Originaire du Cameroun, Pierre* n’a jamais envisagé une autre voie que la médecine. Et pour réaliser son rêve, celui qui est actuellement interne en ophtalmologie, a d’abord misé sur la France. Pourtant, son internat, il le réalise actuellement en Allemagne, en espérant revenir ensuite exercer dans l’Hexagone.

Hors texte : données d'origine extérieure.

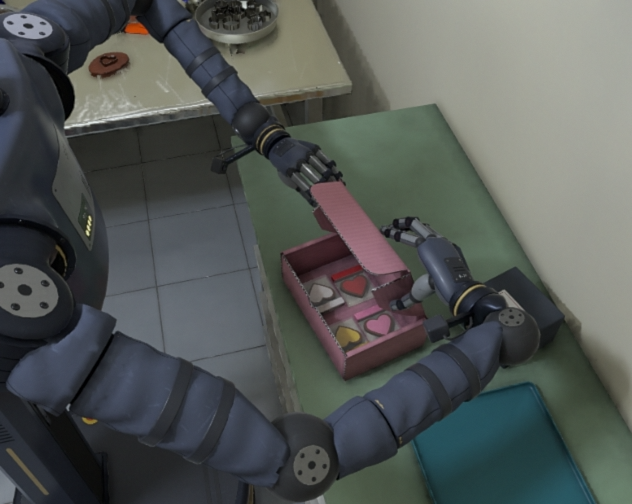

Retour en 2006 au Cameroun. Malgré la réussite au concours d’une école privée de médecine camerounaise, Pierre ne peut y entrer en raison de frais de scolarité trop élevés. Ils s’élèvent à 1 600 euros par an dans un pays où le revenu mensuel moyen est de 200 euros, un sacrifice trop lourd pour sa famille. Il se résigne à intégrer l’université publique, pour y suivre des études de physique, mais toujours avec l’idée de rejoindre le vieux continent par la suite. Deux stages, l’un en médecine nucléaire et l’autre en radiothérapie, le ramènent à la médecine. « Ces expériences ont renforcé mon envie de devenir médecin. Depuis ma licence, je préparais mon dossier afin d’être accepté dans une université française », confie-t-il. Avec une licence et un double master en physique, il ne peut prétendre à la passerelle pour intégrer directement le cursus en médecine et échapper au concours de première année. En 2014, il s’inscrit donc en Paces à l’Université Paris-Saclay (première année commune aux études de santé).
« J’ai pu faire un stage pendant mon externat à la faculté de médecine Paris-Saclay en ophtalmologie, cela a été un déclencheur. J’ai su que c’était la spécialité que je voulais faire », se souvient Pierre, alors interne en 3e année de médecine. Mais, au moment des ECN (épreuves classantes nationales), c’est la douche froide. Classé 3 000e, il n’a aucune chance d’intégrer cette spécialité en France. Plutôt que de renoncer, il décide de partir en Allemagne.
Une fois l’externat terminé à Paris, faute de pouvoir intégrer la spécialité de son choix, Pierre décide de s’envoler pour l’Allemagne. Plusieurs documents sont nécessaires pour poursuivre ce cursus Outre-Rhin : l’équivalence de diplôme et des niveaux élevés en “langue courante et médicale” sont exigés. Pour atteindre son but, de septembre 2020 à fin mai 2021, il ne suit que des cours intensifs d’Allemand. Il lui faut prouver un niveau avancé en langue générale et expérimenté en langue médicale. « Honnêtement, même avec un niveau expérimenté, reconnaît-il aujourd’hui, c’est compliqué ».
Le parcours du combattant continu
Son Fachsprachprüfung, examen de langue pour les étudiants en médecine, en poche, il ne lui reste plus qu’à trouver un stage qui lui permette de faire sa spécialisation. « En Allemagne, le système est très différent. Il faut chercher soi-même son poste d’interne. Tu postules comme pour n’importe quel autre travail. Les étudiants germaniques passent leur dernière année de stage dans la spécialité qu’ils veulent obtenir », explique-t-il. Mais sa persévérance paie. Au bout de 4 mois, il trouve un poste d’interne en ophtalmologie dans un hôpital allemand. « Ici aussi, l’ophtalmologie est une spécialité prisée », concède-t-il.
À présent, il lui reste deux ans à effectuer avant de faire valider son « Logbuch, un portofolio avec toutes tes compétences. Elles sont validées par tes maîtres de stages. C’est pourquoi il est important de choisir les stages qui te permettent de valider les compétences », explique-t-il. Une fois son Logbuch complet, il pourra l’envoyer au Bundesärztekammer, (Ordre fédéral des médecins en Allemagne) , qui lui permettra de passer l’examen final. Le jeune médecin compte revenir en France.